Напечатал я в моей "Истории жизни Александра Первого", что благовременное прибытие Кутузова к войску было общим торжеством. На гибель нашествия уступали ему пространство земли, но в тех быстролетящих обстоятельствах трудно было обозревать и соображать цель великих пожертвований. На героя отступления, на право-душного вождя, который в стройной непоколебимости вел, охранял и сдал русские полки Кутузову, сильное восставало негодование.

Но в ясной душе своей герой отступления крепился совестью и богом.

Полагают, что мысль Барклая-де-Толли была та, чтобы затянуть нашествие на берега Волги; слышно было, что уже и отправлены были туда чиновники для заготовления всего нужного. Пишу об этом предположительно. Но из соображения тогдашних обстоятельств явствует, что главное дело состояло в том, чтобы скрыть от Наполеона, каким путем пойдет русское войско по оставлении Москвы. Ибо и при первом шаге и до нашествия Москва стояла обреченною жертвою за Отечество. А к заслонению ею военного пути, как выше упомянуто, приняты были предварительные меры: по отдельной ли своей мысли или по сношению с мыслью предместника своего? Все равно. Главное то, что Казанская или Владимирская дорога и Волга заполонили на несколько дней мысли завоевателя глубоким неведением о русском войске. Если б Барклай-де-Толли и вовсе в этом не участвовал, то, снова повторяю, и тогда бы не мог никто оспорить ни одной ветки из бессмертных его лавров.

Обдуманным и стройным отступлением Барклай-де-Толли осекал порыв нашествия и побеждал его. Очевидец и сочинитель книги о походе Наполеона в Россию говорит: "Слепо доверяя Наполеоновым бюллетеням, мы воображали, что будто бы одна большая армия не пострадала. Но по всему течению Двины от Витебска до Риги и всем пространстве между верхним Неманом, Припятью и Днепром, везде остались горестные, несомненные памятники злоключения большой армии.

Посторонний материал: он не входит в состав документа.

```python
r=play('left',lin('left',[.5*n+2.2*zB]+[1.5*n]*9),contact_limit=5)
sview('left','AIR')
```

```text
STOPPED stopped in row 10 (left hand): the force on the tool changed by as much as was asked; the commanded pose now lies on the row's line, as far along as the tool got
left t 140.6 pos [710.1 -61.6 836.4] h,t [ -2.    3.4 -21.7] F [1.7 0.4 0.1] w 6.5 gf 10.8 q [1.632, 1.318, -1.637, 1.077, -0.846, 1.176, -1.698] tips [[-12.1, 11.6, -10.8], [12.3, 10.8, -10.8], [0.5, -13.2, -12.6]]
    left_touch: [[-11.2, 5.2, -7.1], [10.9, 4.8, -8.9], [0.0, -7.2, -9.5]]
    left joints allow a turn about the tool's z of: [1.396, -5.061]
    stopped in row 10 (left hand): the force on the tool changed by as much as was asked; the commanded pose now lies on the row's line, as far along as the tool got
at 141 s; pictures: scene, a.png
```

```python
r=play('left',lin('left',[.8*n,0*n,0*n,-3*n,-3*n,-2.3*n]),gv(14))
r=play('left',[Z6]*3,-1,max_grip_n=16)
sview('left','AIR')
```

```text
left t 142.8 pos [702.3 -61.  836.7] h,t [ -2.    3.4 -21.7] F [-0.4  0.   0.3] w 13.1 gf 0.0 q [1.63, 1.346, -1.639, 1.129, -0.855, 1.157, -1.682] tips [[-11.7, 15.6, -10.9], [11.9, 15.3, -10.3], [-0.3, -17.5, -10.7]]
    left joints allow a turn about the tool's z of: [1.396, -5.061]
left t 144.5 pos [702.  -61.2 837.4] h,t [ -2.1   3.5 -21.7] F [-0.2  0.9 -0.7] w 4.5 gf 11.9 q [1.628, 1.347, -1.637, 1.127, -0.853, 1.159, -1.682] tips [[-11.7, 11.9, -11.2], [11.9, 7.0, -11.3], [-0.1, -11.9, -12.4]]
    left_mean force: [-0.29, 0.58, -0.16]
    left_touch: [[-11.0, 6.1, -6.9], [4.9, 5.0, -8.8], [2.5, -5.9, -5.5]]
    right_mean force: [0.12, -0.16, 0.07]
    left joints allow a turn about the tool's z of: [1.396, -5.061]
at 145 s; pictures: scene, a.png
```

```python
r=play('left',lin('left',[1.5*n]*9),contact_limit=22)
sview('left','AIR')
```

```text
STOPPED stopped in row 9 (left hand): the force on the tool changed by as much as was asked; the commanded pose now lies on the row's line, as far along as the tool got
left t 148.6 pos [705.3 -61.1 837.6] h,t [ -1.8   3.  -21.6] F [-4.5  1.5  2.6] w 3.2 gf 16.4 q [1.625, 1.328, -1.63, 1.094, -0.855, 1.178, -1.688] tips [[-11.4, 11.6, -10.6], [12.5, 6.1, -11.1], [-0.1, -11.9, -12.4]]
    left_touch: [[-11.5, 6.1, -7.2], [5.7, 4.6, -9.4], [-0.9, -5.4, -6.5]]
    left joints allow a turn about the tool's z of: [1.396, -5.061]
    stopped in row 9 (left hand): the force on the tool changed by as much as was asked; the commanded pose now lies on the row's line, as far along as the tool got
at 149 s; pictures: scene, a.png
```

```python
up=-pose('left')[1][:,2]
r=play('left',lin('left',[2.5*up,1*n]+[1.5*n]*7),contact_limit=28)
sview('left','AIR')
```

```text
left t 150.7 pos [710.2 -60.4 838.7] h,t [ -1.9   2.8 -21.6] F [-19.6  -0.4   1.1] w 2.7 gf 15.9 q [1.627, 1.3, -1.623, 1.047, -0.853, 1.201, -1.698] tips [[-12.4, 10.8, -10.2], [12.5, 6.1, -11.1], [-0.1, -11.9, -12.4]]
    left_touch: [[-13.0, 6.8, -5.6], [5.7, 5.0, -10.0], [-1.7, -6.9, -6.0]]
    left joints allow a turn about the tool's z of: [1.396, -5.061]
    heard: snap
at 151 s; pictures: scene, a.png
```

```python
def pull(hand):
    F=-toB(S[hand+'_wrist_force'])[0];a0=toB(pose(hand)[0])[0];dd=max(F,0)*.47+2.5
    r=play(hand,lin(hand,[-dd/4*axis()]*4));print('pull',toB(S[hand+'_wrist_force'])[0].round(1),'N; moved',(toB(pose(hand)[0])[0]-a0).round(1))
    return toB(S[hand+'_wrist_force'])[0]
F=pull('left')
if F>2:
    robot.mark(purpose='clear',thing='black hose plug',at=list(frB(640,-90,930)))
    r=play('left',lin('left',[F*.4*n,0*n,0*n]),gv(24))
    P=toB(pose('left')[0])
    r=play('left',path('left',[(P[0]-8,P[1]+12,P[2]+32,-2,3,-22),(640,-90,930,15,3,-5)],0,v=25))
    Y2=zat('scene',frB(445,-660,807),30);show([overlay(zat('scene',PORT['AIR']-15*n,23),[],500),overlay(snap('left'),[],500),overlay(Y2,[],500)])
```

Обольщая нас блеском мнимых побед, бюллетени разглашали, что наши дивные победы стоили нам малого числа людей, а это малое число и до Бородинской битвы простиралось до ста двадцати тысяч!" Приближаясь к Москве и готовясь к главной битве, вождь отступления писал к Милорадовичу: "Мы можем быть несчастливы, но мы русские, мы будем уметь умереть, и победа врагам нашим достанется плачевною". В день главной битвы, летая перед рядами полков на белом коне в полном мундире и в блеске всех почетных знаков, Барклай-де-Толли смотрел смерти в лицо и как будто бы вызывал ее. Но смерть, разя тысячи, обходила его.

Вступая на землю московскую, дух русских воинов алкал, требовал битвы валовой перед Москвою и за Москву. Жизнь становилась им бременем тяжким; они горели нетерпением отдать ее за жизнь России; кровью своею порывались они искупить каждый шаг отступления.

И запылал бой Бородинский! Гремел ад, но в душах русских воинов еще громче гремел голос: "За вами Москва!" С обеих сторон смерть пировала так, как не удавалось ей пировать со дней звучания жерл медных.

Сказывают, что Наполеон перед битвой Бородинской, обращаясь к Нарбону, сказал: "Сегодня и мирному дипломату доведется блеснуть в эполетах. Сегодня будет бой. А что такое бой? Трагедия. Сперва выставка лиц, потом игра страстей, а, наконец, развязка". Но видя, что трагедия Бородинская в сильный пошла разгром, он прибавил: "Сегодня развязка затянулась".

Сказывают, что на убийственное поле Бородинское Наполеон посылал Коленкура осмотреть, нет ли там и трупов воинов гвардейских полков? Коленкур донес, что из рядов гвардии пали русские воины. Eh, bien! l'armee Russe est a'sonagonie; marchong! "Войско русское,- вскричал Наполеон,-умирает, вперед!"